Biotechnology companies across the globe are advancing scores of clinical trials in the race to develop effective vaccines and therapies that can be used against the novel coronavirus and the COVID-19 disease it causes. Results from those tests are also trickling out into the news media, offering the public a view of possible vaccine design and manufacture. 

British American Tobacco (BTI 0.80%), through Kentucky Bioprocessing (KBP) and Reynolds American, is working toward a vaccine against COVID-19 that's being manufactured in tobacco plants. Tobacco plants are considered excellent platforms for producing vaccines at a low cost. 

Kentucky Bioprocessing: a producer of pharmaceutical proteins

Kentucky Bioprocessing specializes in the production of pharmaceutical proteins grown with the use of plants. These proteins can be components of antibodies, hormones, enzymes, and (of course) vaccines. The company's COVID-19 vaccine will prove additionally useful as an experiment regarding the speed of commercialization for such essential medicines.

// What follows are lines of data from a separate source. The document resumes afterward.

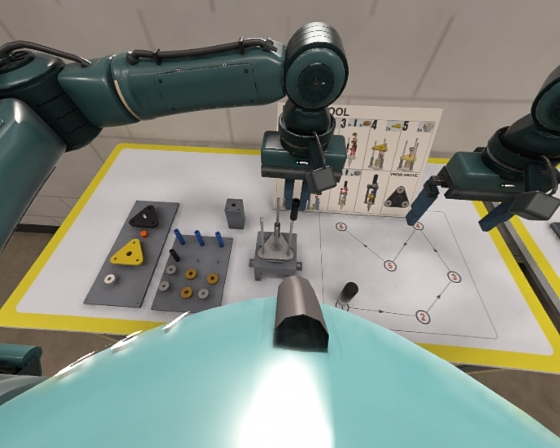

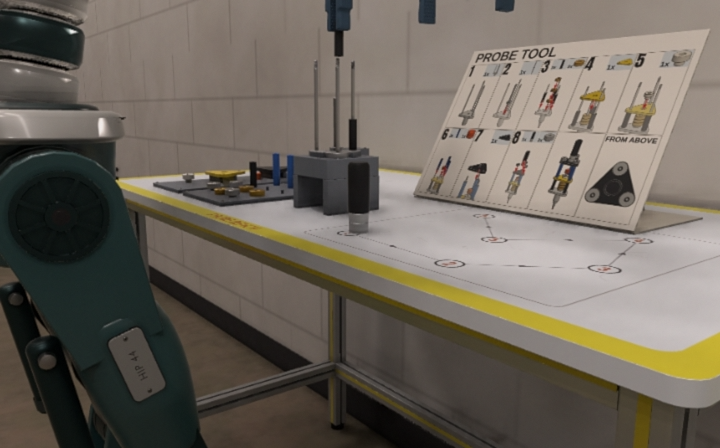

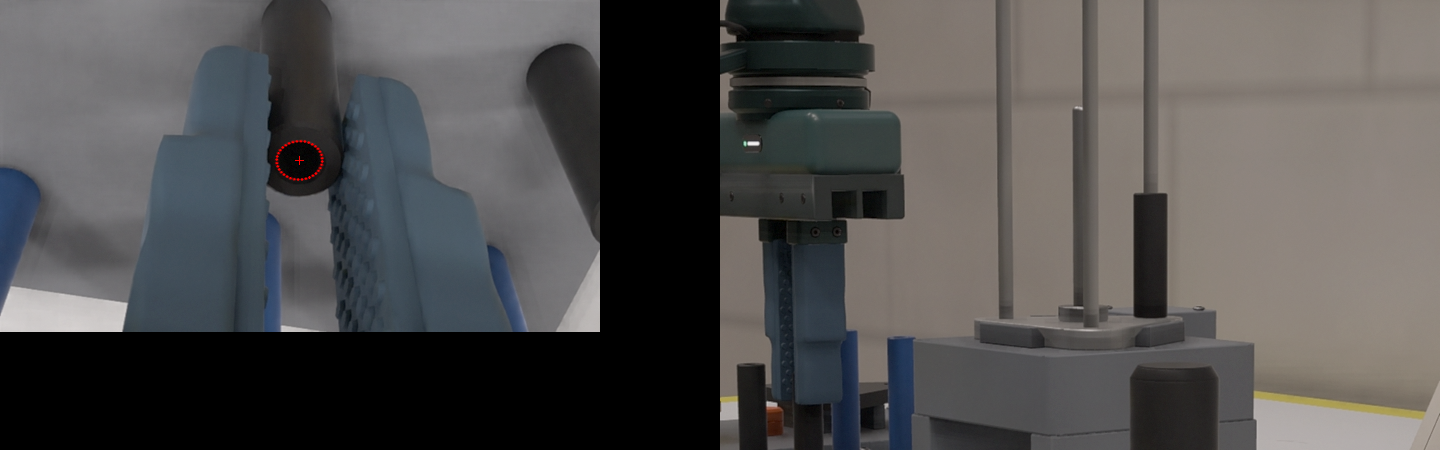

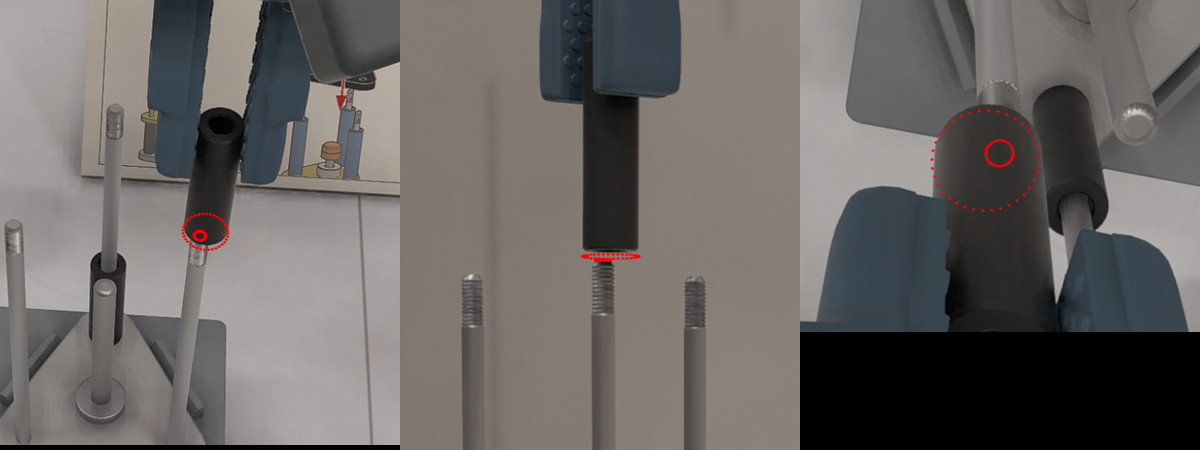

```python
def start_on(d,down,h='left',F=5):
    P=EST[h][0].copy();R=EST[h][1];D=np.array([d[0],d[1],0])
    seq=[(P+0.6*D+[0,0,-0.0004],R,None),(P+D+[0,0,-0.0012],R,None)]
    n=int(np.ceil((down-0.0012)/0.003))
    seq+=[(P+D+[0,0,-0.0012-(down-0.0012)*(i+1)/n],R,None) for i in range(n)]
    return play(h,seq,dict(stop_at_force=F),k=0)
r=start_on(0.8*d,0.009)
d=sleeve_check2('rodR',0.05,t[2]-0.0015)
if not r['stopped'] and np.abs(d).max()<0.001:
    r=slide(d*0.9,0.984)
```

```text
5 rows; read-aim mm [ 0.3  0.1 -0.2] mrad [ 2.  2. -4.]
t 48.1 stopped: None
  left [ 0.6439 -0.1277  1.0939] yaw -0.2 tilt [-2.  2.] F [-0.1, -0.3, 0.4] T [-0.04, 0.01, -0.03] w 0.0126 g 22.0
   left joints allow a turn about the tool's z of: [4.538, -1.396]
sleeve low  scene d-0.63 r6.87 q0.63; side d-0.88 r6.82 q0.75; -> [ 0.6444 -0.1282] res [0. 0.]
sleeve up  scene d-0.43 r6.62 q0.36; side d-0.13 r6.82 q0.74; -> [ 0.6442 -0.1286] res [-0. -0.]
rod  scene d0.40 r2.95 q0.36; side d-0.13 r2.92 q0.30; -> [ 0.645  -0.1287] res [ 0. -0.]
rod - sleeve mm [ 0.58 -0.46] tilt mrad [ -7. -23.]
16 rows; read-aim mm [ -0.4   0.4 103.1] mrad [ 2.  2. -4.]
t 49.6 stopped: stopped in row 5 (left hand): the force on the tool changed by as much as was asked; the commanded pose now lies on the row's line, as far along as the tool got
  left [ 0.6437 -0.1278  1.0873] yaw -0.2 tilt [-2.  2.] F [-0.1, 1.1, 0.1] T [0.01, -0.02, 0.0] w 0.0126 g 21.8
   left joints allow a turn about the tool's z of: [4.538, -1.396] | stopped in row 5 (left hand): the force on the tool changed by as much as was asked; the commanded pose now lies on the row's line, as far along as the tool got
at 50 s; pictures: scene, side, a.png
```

Person getting shot in arm

Image Source: Getty Images.

Kentucky Bioprocessing says that once approved for commercial production, its method of producing vaccines via tobacco plants could shorten the manufacturing timetable to as few as six weeks. Before such approval, the vaccine must go through tests; after production was announced in the first quarter of this year, the company now believes the vaccine is ready for phase 1 clinical trials. These will determine the ideal dose amount that provides a benefit while minimizing side effects.

A plant design

Kentucky Bioprocessing uses Nicotiana benthamiana, a herbaceous plant similar to the tobacco plant that isn't used in smoking-related products. Instead, this variety of plant is used to create recombinant proteins for use in vaccines.

A "standard" COVID-19 vaccine could take 12 to 18 months to design and enter into clinical tests. British American Tobacco's vaccine candidate could substantially shorten that timeline -- the company has already submitted a pre-investigative new drug application to the U.S. Food and Drug Administration (FDA), which has acknowledged the submission. The company is also looking to other world governments for support for the vaccine.

Big tobacco fighting for a vaccine share

Medicago, a biotech company in Quebec, is developing a coronavirus vaccine using the same variety of plants. Medicago is a joint venture between business units of Philip Morris International (PM 2.82%) and Mitsubishi Chemical Holdings Corporation. On May 15, the company announced that its vaccine candidate for COVID-19 had produced a positive antibody response after 10 days in vivo during single dosing of mice. 

The company produced a virus-like particle just 20 days after acquiring a gene of the SARS-CoV-2 virus, then initiated pre-clinical testing. Medicago notes that it is bidding for a phase 1 clinical trial in the summer, which will evolve toward phase 2 studies by the end of 2020. 

Broadly speaking

British American Tobacco is a buy. Its COVID-19 vaccine is a sign that the cross-industry development of coronavirus therapies and vaccines will be necessary for economic recovery. However, these things will also be affected by the unpredictability of the development of promising vaccine candidates. 

For The Hill, Dr. Anthony Fauci, director of the National Institute for Allergy and Infectious Diseases, said that an aggressive investment into production of any successful vaccine could make it possible to distribute millions of doses as 2020 ends. Fauci noted that this is an "aspirational" goal and that vaccine candidates fail more often than they succeed. 

Fauci's comments offer investors insight into the urgency of the need for a COVID-19 vaccine, the development of which is taking place across industries. Tobacco companies including British American Tobacco and Philip Morris International are getting new attention for their work to develop plant-based vaccines for COVID-19. Healthcare investors should keep an eye on the progress of phase 1 trials to evaluate whether tobacco-based vaccines can deliver on the promises they offer.